Les séismes profonds sont d'habitude associés à ce que l'on appelle des plans de Wadati-Benioff, des surfaces plus ou moins complexes, formées par la distribution des hypocentres de ces séismes, plongeant dans les profondeurs du manteau de la Terre. Le premier a été découvert par le géophysicien japonais Kiyoo Wadati en 1935, mais c'est à Hugo Benioff que l'on attribue leur étude systématique en 1949. La découverte de la théorie de la tectonique des plaques a permis d'interpréter ces plans comme des plaques en train de subir un processus de subduction.

Or, si l'on arrive à comprendre les séismes superficiels en termes de rupture mécanique de roche jusqu'à une profondeur de 50 km environ, ce n'est plus vraiment le cas au-delà. Les pressions et les températures entre 400 et 700 km de profondeur (là où la pression excède la centaine de milliers de bars) rendent cette interprétation plus délicate. Le comportement des roches devrait être plus proche de celui d'un matériau visqueux s'écoulant sous des contraintes que d'un matériau solide et cassant.

Réseau de fractures conjuguées dont le glissement rapide est à l'origine des ondes ultrasoniques enregistrées en laboratoire. Ces fractures, dont l'épaisseur est parfois surlignée en gris clair sur la micrographie électronique, sont remplies de la phase de haute pression de l'olivine de germanium. L'enstatite de germanium (MgGeO3), phase blanche et globuleuse, inerte dans le système, sert de marqueur du glissement. La barre d'échelle, située en bas à gauche de l'image, correspond à 10 microns, c'est-à-dire dix millionièmes de mètre. © A. Schubnel et al., CNRS, 2013

De l'olivine qui se transforme à haute pression

L'une des théories proposées, il y a plus de 50 ans, pour décrire la génération des ondes sismiques dans les roches associées aux plaques subductées à ces grandes profondeurs, supposait une transition de phase dans un minéral connu sous le nom d'olivine. Lorsque les températures et les pressions sont suffisantes, la structure cristalline de l'olivine devait changer pour devenir celles d'autres minéraux mais de même composition chimique. Toutefois, un débat existait au sein de la communauté des géophysiciens, quant à savoir si cette transition de phase se produisait vraiment.
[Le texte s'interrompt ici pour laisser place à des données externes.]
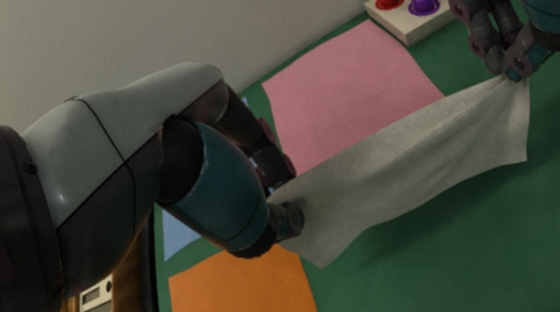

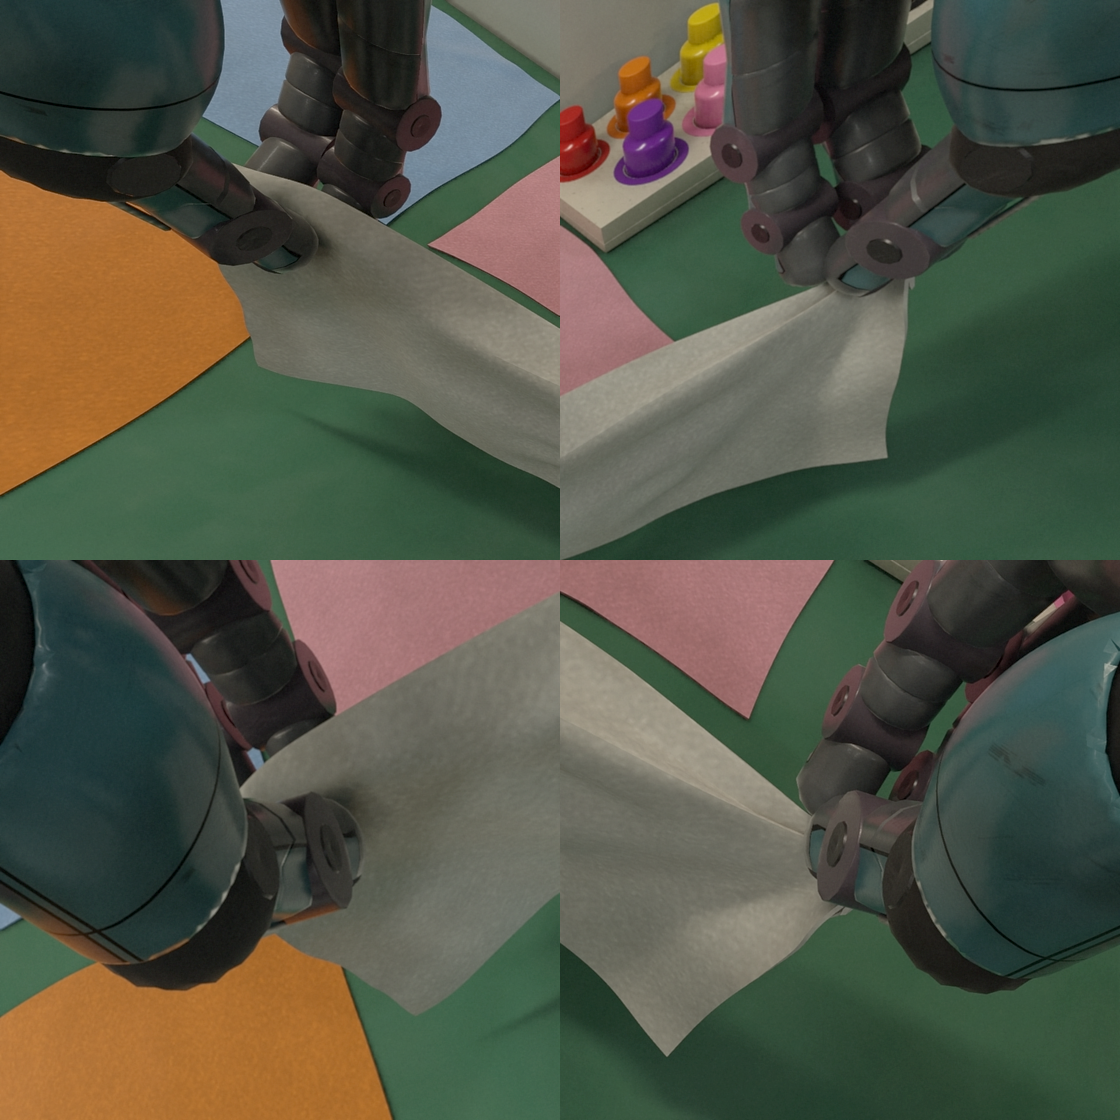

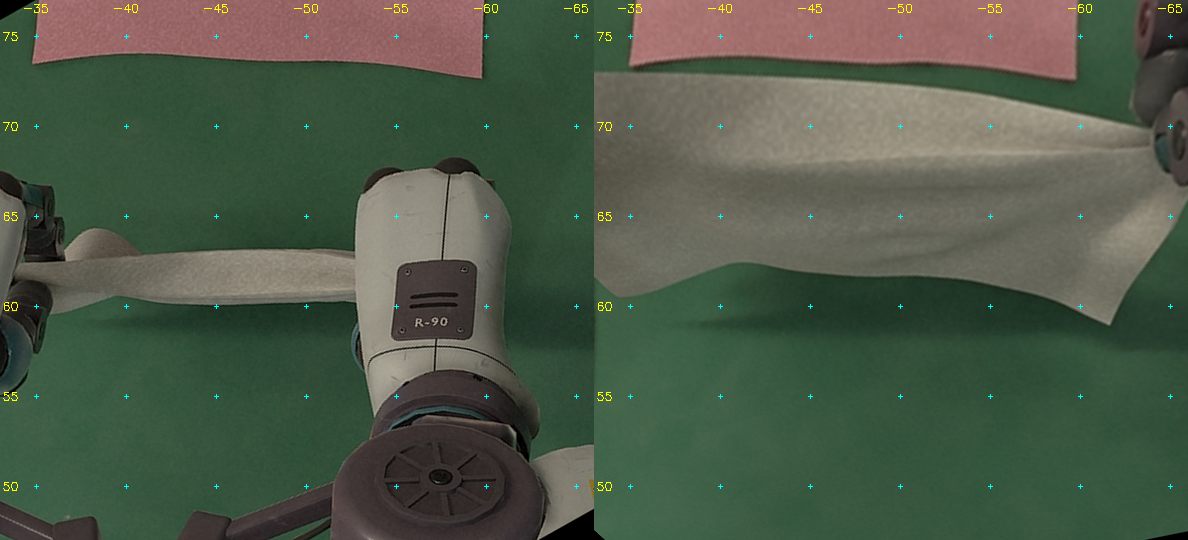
Le débat vient d'être relancé, suite à la publication dans Science d'un article sur des expériences portant sur le comportement d'une roche synthétique constituée d'un agrégat compact de cristaux d'olivine de germanium (Mg2GeO4), un analogue structural de l'olivine naturelle. Il s'agissait de reproduire les conditions régnant dans le manteau à l'aide d'une presse adéquate, et de mesurer ce qui se passait dans l'échantillon au moyen d'un faisceau de rayons X issu du synchrotron de l'APS (Advanced Photon Source, Argonne, États-Unis).

L'équipe de chercheurs français du CNRS et leurs collègues états-uniens ont effectivement découvert que les cristaux d'olivine soumis à des pressions de 2 à 5 gigapascals (20.000 à 50.000 bars) et des températures avoisinant les 900 à 1.000 °C changeaient de phase tout en se fracturant. Le processus s'accompagnait d'une émission intense d'ondes ultrasoniques partageant bien des caractéristiques de celles enregistrées à l'occasion des séismes profonds. Ils ont découvert en particulier que l'émission d'ondes par une fracture ne se produisait qu'une seule fois. Cela concorde avec la quasi-absence de répliques constatée avec ces séismes. Il est donc probable que les scientifiques soient sur la voie de la résolution de l'énigme des séismes profonds.